The main recommendation is minimum sizing. In the sense of allocating to the virtual machine no more memory and processors than it really needs to work. For in a virtual environment, more resources often lead to worse performance than less. It is difficult to understand and accept immediately, but it is. Main reasons:

- the overhead projector described in the previous section;
- NUMA. If the number of vCPUs corresponds to the number of cores in the NUMA socket and the memory size does not exceed the limits of the NUMA node, then the hypervisor tries to localize the VM inside one NUMA node. This means that memory access will be faster;
- CPU Scheduler. If a host has a lot of VMs with a large number of vCPUs (more in total than the number of physical cores), then the likelihood of such a phenomenon as Co-Stop - slowing down some vCPUs due to the inability to ensure their synchronous operation within a single VM, because there are not enough physical cores for a simultaneous cycle;
- DRS. Machines with a small number of processors and memory transfer from host to host easier and faster. In case of a sudden load jump, it will be easier to rebalance the cluster if it consists of small VMs, and not multi-gigabyte monsters;
- Localization cache. Inside the VM, the guest OS can transfer single-threaded processes between different processors and lose the processor cache.

Conclusions and recommendations:



Guest OS





Storage and Storage


The main thing to consider is that your storage must support the vStorage API for Array Integration (VAAI). In this case, the following will be supported:

- Offload processes of copying, cloning and transferring VMs between LUNs of a single storage or between storages supporting the technology. That is, the process will be executed mostly by the storage itself, not by the host processor and the network.
- acceleration of the zeroing of the blocks when creating Thick Eager Zeroed disks and during the initial filling of Thick Lazy Zeroed and Thin disks.
- Atomic Test and Set (ATS) - blocking not the entire LUN, when changing metadata, but only one sector on the disk. Considering that metadata changes during such processes as switching on / off VM, migration, cloning and expansion of a thin disk, LUN with a large number of VMs on it may not get out of SCSI Lock.
- Unmap - “release” of thin LUN blocks when deleting / transferring data (applies only to LUNs, not vmdk).
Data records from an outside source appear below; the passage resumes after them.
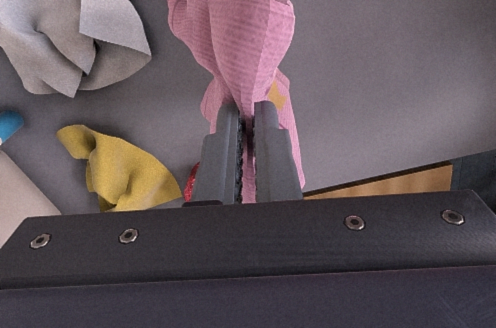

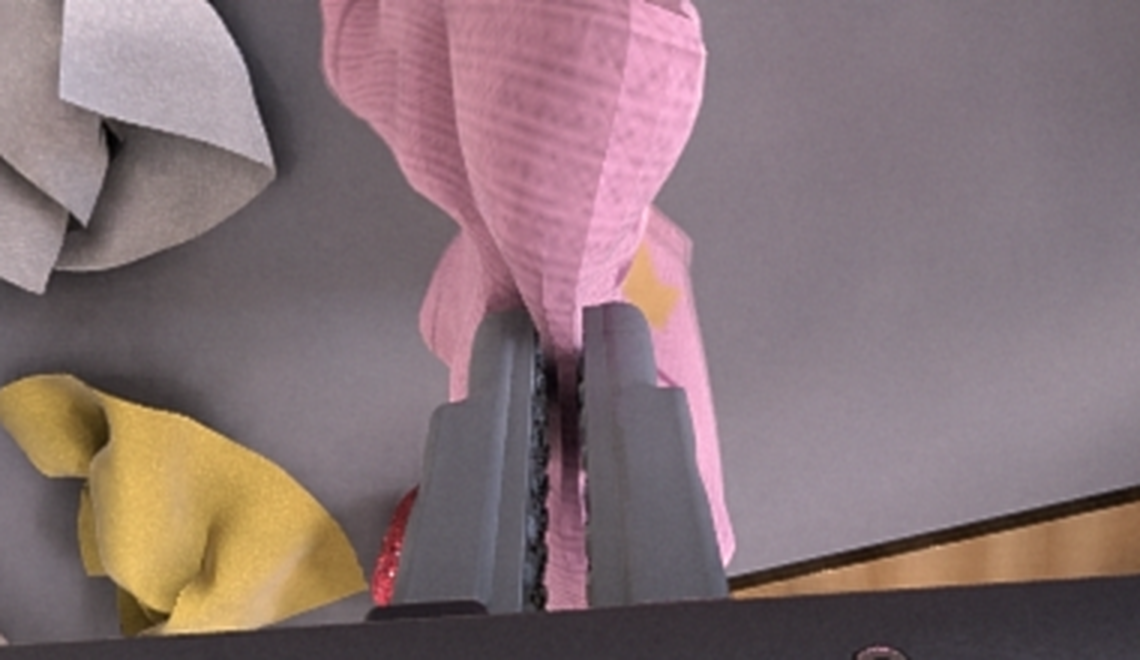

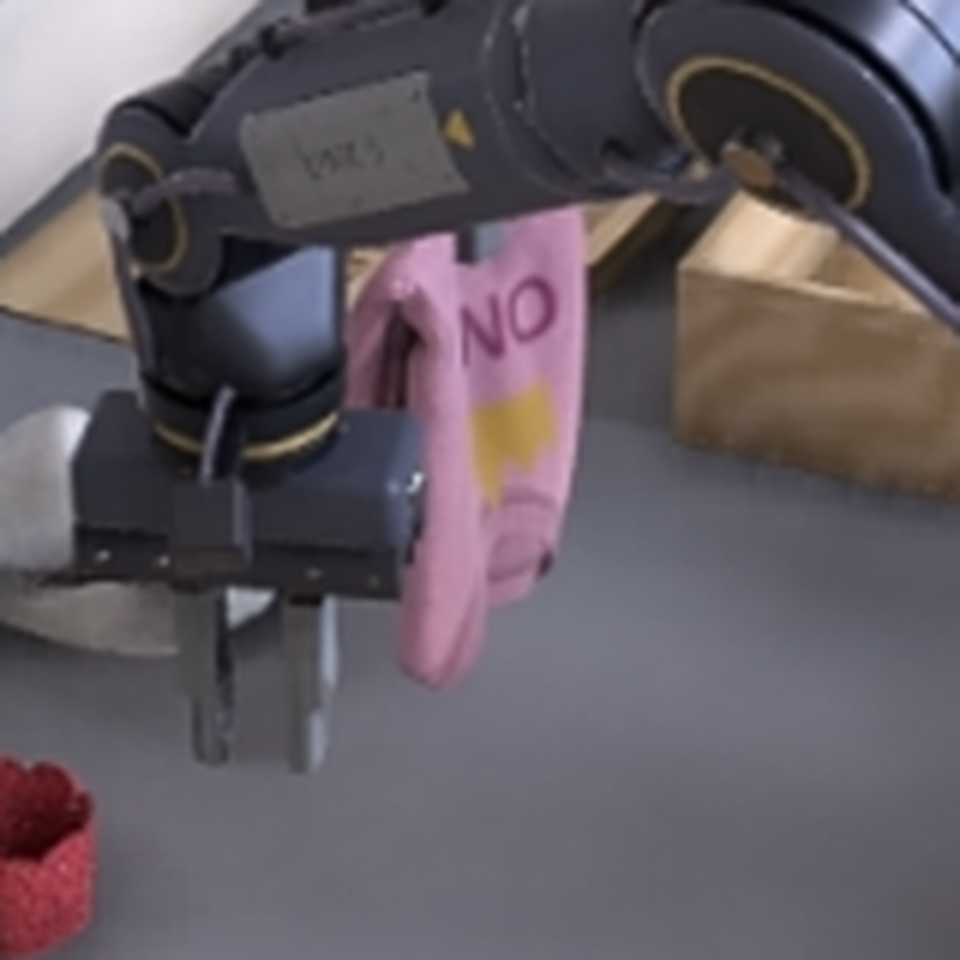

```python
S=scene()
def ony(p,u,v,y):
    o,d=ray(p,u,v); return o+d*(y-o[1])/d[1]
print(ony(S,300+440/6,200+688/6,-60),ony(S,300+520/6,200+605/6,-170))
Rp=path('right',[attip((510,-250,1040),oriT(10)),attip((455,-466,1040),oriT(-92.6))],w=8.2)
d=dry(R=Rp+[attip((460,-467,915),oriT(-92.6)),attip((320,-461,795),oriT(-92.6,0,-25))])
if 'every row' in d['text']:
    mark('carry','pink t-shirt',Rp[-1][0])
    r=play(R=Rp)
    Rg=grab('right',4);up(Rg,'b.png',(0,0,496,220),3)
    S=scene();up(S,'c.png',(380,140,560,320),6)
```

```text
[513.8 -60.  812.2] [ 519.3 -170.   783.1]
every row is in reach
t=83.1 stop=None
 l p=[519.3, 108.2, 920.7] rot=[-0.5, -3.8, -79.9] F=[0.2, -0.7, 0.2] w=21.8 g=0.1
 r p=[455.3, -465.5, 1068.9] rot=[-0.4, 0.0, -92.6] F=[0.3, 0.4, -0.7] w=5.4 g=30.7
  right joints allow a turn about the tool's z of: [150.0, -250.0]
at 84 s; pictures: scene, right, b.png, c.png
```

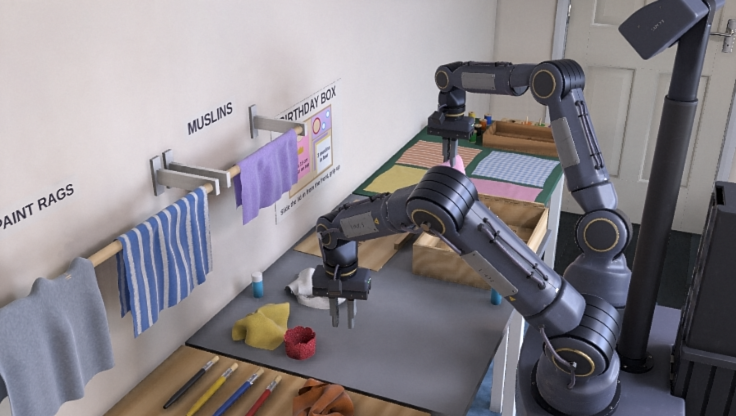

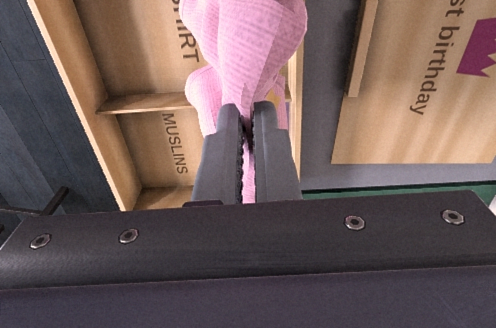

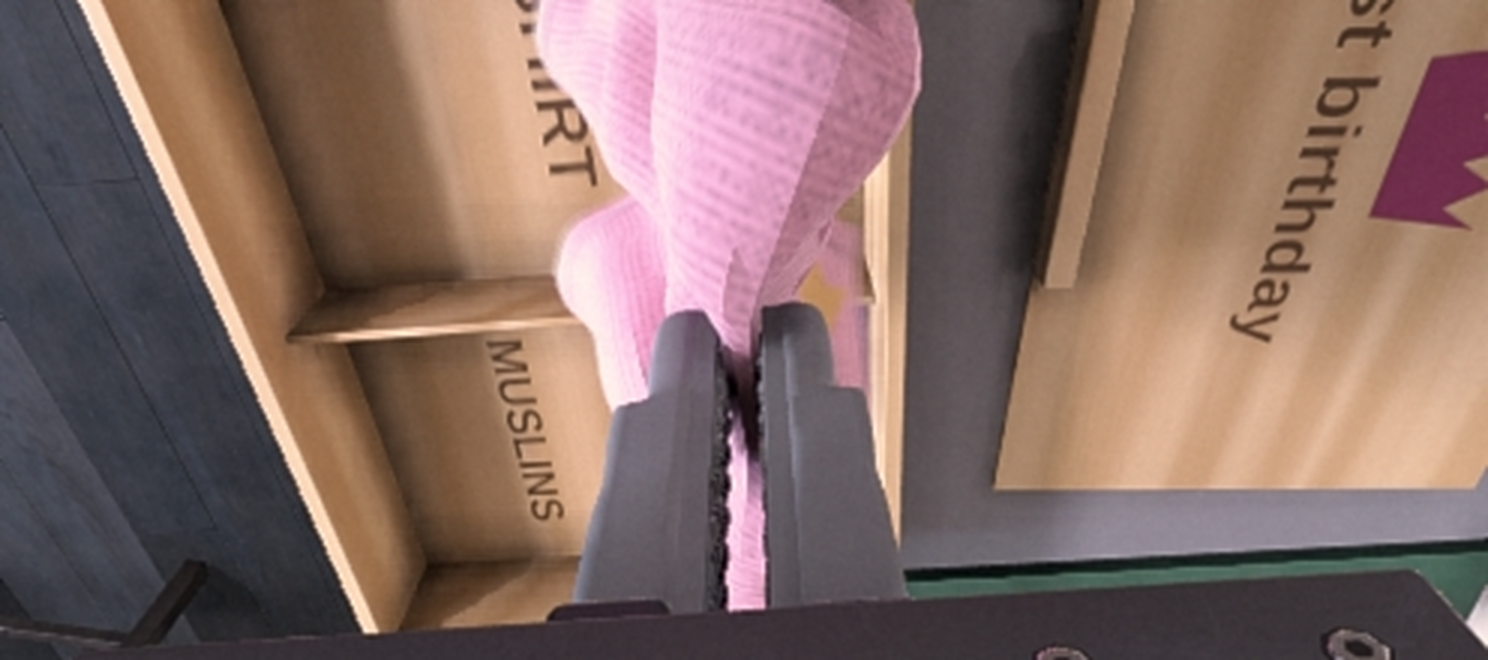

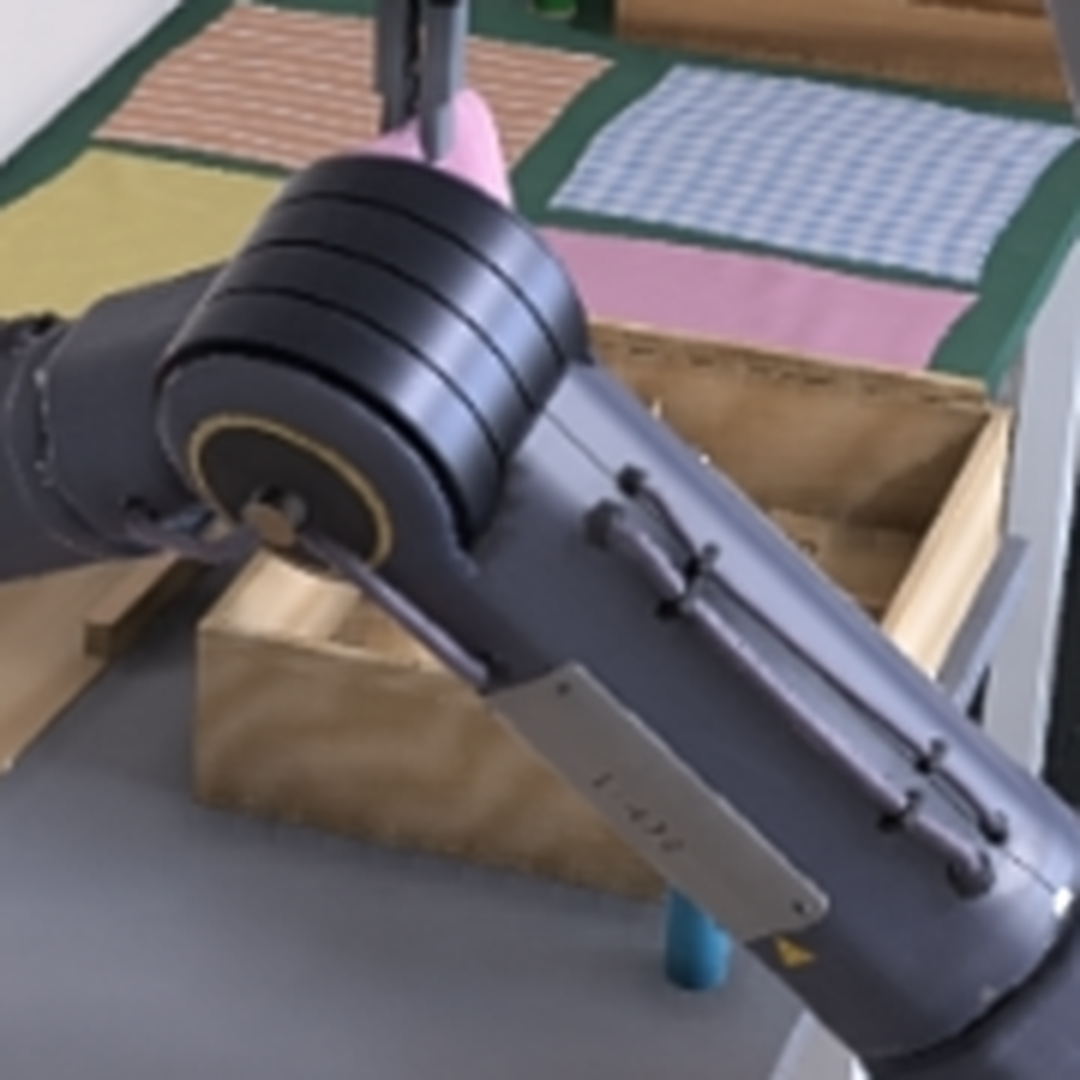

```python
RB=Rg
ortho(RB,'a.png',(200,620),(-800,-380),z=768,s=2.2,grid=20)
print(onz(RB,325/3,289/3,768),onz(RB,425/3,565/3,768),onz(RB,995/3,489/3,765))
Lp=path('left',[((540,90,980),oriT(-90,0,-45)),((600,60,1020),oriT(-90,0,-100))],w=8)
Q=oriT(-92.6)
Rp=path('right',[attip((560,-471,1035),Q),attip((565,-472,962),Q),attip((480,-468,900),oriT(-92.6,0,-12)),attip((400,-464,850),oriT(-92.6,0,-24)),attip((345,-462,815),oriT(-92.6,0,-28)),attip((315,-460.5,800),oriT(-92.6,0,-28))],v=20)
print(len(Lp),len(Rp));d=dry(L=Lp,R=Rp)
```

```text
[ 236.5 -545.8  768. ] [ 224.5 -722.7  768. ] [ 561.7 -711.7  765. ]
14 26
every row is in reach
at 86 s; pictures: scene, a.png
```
Considerations and recommendations:



Virtualization infrastructure


DRS and clusters



vMotion and Storage vMotion

By default, for each active vMotion process, the hypervisor eats off 10% of one processor core. Both on the receiver and on the source. That is, if all the processor resources on the host are in a reservation, there may be problems with vMotion. (With DRS exactly will).

When Storage vMotion, the source datastore is actively reading, and the target is recording. In addition, both datastores are synchronized to record changes inside the VM. Hence the conclusion - if we move the VM from a slow datastor to a fast one, the effect will be noticeable only at the end of the migration. And if from fast to slow, then degradation of performance will come immediately.